In a recording studio somewhere deep inside the belly of Sony Music’s flagship New York headquarters, just off Madison avenue, 19-year-old rapper Raq baby is slouched in the corner on a sofa chair, scrolling through TikTok. His eyes don’t lift from his phone as he calls out his request.

“Play a beat, twin.”

The studio engineer – who himself is flipping through the channels on the studio TV trying to find the Knicks game – pauses what he’s doing to heed the request. Clicking through MP3 files on a laptop, he works with Raq baby’s A&R, Nahum, to cue up a beat.

Nahum selects an alien instrumental that sounds kind of like a trap remix of the Star Wars theme. Raq baby looks up, his head tilting slightly, testing the vibe. He’s known to be picky.
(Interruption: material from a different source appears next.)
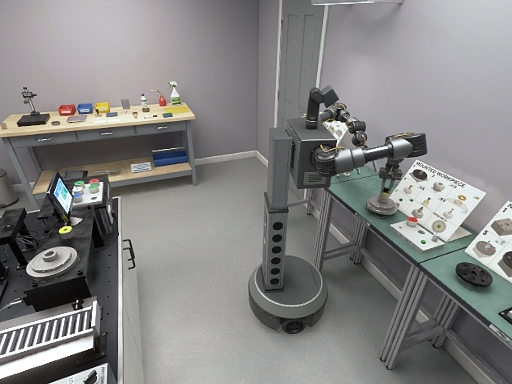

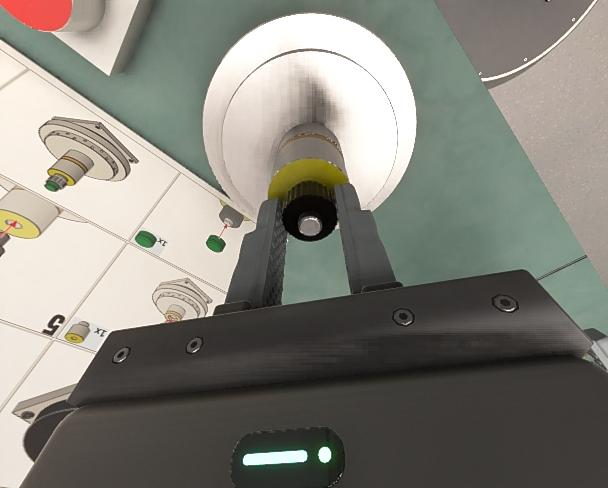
“Shit gotta sound different, weird, nothing like another n**** beat,” he tells me. “It’s gotta have a mothafuckin’ head rock to it.”

Born on the Southside of Chicago – 69th street, the same as Lil Jojo and just five streets over from 64th’s O’Block – Raq baby has come a long way to this high-rise Manhattan studio.
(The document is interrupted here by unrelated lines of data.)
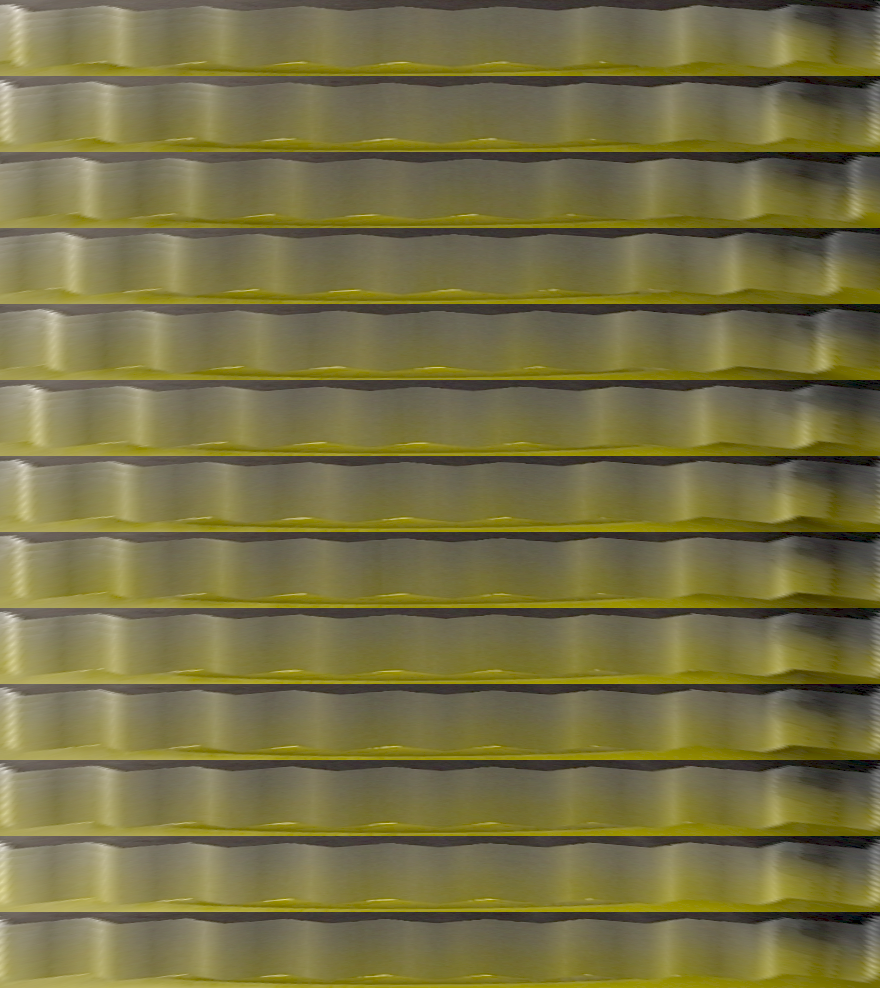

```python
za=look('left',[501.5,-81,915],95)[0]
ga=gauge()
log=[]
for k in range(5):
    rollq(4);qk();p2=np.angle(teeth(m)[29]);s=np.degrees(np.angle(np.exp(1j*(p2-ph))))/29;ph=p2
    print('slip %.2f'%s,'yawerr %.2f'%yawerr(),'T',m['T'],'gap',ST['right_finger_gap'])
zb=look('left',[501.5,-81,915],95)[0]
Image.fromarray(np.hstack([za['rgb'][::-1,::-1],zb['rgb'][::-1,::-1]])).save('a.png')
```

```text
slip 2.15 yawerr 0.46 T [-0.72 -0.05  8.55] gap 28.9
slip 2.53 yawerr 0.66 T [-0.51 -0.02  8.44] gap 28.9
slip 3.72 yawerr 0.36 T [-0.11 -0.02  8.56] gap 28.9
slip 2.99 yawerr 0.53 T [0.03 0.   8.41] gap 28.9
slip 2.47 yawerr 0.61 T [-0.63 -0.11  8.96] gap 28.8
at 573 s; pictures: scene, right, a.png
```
As a kid growing up in the Chi, he passed his time skateboarding, playing ball, listening to drill artists like Keef and Durk, and bopping, a type of bouncy, butterfly-legged dance integral to Chicago culture in the early 2010s: “You couldn’t grow up in Chicago and not be drawn to [bop] – all them block parties and shit. You really had no choice.”

But around the age of nine, Raq baby moved to west side Atlanta. Although he always had a passing interest in rapping, at around the age of 16, time listening to melodic Southern spitters like JayDaYoungan and Future, he began to pursue it seriously.
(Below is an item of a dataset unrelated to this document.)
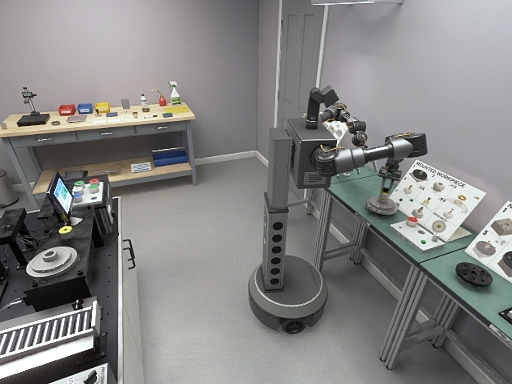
The dual geographies of his upbringing color his music. He combines sample-laden underground Atlanta beats with the drill lyrics of Chicago, and a hint of Southern pain rap. This unique meld of regional sounds – and his peculiar beat selection – has propelled him to a cult-like following on YouTube and TikTok, and secured him a record deal with Sony Music’s Alamo Records.

“I made everyone in Atlanta want to hop on samples,” he claims to me, his body draped over his chair. “I was really the first one to start that wave, forreal.”

Whether true or not, his ear for sample beats is undeniable. The beats he gets on draw inspiration from all over the globe and across timelines. Oldies were a staple in the household growing up. The single “Soldier Love” – Raq baby’s initial breakout hit which has since amassed over 20M streams across DSPs – draws on “Show Me Love,” a 1993 Robin S club song family members often played.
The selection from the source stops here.